He could not be reached for comment.

Harrison, whose father Moses W. Harrison II was an Illinois Supreme Court justice from 1992 until 2002, said his primary assignments now are custody and marriage disputes but that he has done many different types of cases.

He’s running as a Democrat, while Barberis is the Republican nominee.

The two are squaring off in an area that’s been the lone democratic stronghold outside of Chicago in recent elections.

But despite their different political persuasions, Harrison said the two know each other from Barberis’ time as an assistant state’s attorney.

So, how will the two stay on friendly terms through the heat of election season?

“I guess you’re just very careful,” Harrison said.

The ISBA surveys were released last week along with evaluations of Supreme Court and appellate justice candidates.

The only Supreme Court justice facing retention, Lloyd A. Karmeier, was “recommended” by the Judicial Evaluations Committee; the appellate court candidates facing retention were all “recommended” as well.
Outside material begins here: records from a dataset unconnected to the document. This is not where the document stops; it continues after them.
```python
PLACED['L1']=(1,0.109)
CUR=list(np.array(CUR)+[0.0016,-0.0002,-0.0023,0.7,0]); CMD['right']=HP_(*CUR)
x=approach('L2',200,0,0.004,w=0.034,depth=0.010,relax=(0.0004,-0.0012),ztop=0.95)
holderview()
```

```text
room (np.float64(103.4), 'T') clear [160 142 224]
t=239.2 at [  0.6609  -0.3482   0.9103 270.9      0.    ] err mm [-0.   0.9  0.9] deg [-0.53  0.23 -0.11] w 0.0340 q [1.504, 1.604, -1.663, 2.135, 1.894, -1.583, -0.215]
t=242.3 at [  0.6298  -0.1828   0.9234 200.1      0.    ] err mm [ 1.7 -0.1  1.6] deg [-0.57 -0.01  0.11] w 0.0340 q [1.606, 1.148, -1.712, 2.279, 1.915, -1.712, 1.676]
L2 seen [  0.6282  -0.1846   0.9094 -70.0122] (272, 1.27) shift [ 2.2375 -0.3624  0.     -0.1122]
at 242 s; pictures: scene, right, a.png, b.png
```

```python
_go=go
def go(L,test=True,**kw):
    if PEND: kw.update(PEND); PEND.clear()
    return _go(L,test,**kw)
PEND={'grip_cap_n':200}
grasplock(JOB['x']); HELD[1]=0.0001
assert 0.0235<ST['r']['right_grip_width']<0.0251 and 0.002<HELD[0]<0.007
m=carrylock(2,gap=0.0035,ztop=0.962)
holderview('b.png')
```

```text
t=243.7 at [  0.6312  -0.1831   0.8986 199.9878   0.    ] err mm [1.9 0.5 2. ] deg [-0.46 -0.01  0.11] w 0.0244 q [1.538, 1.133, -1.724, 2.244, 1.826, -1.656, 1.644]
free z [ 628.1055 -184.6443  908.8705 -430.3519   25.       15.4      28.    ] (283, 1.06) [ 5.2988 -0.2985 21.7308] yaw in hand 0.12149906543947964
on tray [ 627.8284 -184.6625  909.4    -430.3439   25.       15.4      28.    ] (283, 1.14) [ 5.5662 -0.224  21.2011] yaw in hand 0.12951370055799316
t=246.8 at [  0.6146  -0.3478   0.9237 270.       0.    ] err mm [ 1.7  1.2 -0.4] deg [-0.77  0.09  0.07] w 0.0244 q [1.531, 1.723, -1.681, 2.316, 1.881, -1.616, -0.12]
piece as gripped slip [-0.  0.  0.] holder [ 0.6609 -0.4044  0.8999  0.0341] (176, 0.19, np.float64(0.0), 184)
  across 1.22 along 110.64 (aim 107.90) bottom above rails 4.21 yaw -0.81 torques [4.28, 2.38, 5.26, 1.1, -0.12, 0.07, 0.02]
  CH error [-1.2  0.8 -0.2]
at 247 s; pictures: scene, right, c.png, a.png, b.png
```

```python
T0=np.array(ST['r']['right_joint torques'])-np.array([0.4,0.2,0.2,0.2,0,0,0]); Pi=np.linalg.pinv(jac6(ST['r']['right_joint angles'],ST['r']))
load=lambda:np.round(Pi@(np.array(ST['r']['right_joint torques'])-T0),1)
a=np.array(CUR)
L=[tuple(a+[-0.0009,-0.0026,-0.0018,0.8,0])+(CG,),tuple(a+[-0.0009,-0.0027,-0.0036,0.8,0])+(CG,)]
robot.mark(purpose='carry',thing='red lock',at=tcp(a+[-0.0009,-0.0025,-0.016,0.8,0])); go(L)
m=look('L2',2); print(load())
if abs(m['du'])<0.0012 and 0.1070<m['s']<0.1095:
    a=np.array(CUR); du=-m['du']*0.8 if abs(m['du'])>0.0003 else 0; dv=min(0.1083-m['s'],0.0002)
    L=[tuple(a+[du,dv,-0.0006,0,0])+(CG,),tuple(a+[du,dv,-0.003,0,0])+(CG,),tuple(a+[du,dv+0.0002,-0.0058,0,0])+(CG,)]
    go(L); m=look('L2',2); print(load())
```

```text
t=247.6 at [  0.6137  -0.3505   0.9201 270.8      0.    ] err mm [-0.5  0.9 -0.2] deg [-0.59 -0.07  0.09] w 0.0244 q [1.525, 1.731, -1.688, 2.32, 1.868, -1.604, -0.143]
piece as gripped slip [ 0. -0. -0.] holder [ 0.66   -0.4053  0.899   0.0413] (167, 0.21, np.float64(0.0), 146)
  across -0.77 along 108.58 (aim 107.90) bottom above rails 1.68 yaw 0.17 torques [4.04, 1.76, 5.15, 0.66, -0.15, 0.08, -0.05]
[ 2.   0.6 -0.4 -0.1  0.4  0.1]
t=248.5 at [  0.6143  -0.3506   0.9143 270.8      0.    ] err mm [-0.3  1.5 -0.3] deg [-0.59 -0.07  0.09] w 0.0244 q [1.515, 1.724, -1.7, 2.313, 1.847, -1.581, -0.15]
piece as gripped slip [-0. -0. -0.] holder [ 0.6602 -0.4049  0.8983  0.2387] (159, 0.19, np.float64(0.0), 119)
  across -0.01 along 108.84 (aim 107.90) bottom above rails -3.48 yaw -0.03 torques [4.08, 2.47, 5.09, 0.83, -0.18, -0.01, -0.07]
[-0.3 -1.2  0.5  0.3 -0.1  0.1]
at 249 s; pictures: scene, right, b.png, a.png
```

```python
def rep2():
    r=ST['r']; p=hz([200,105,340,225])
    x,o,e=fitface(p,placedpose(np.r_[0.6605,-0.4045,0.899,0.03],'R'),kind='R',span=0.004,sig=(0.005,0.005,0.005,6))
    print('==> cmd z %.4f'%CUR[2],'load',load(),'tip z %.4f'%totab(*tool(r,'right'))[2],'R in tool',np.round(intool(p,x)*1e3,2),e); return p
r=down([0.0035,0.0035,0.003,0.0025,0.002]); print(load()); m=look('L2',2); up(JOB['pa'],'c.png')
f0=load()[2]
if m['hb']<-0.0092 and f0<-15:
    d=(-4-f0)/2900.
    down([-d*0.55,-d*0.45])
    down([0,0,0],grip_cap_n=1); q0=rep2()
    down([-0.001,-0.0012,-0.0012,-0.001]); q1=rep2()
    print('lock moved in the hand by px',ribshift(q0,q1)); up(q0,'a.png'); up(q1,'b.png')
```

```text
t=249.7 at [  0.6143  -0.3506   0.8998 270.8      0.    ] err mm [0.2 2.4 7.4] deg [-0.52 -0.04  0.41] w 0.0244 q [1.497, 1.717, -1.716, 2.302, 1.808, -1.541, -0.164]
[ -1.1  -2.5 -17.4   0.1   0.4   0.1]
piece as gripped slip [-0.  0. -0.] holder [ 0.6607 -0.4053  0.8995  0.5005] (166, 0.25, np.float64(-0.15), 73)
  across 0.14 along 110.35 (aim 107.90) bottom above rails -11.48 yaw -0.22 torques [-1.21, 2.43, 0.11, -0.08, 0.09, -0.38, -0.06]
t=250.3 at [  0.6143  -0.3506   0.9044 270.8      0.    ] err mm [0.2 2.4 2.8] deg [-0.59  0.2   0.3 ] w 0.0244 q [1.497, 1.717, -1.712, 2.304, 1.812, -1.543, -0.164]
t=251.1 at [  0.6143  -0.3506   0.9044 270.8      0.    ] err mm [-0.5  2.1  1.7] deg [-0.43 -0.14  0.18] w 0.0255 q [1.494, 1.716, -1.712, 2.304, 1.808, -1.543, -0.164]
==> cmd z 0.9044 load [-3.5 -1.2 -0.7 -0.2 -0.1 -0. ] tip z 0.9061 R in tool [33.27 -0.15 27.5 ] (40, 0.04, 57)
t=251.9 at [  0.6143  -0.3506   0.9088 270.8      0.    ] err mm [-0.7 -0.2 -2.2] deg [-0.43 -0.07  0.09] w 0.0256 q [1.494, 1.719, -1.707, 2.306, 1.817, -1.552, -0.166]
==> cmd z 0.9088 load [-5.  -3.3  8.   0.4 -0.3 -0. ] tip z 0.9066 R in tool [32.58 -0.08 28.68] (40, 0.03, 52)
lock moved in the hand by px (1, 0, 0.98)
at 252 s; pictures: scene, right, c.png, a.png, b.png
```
Two justices who were appointed to appellate seats but are now running for the first time – 2nd District Justice Michael J. Burke and 4th District Justice Lisa Holder White were rated ‘highly qualified.”

Richard D. Felice, president of the ISBA, could not be reached for comment.  In a statement preleased with the evaluations, he said the reason they are done is to help voters who may not know much about judiciary elections.

“Voters often have difficulty learning about the qualifications of candidates for judicial office,” he said “The ratings are based on the views of the candidates’ peers, and I encourage voters to consider them when deciding how to vote on November 4.”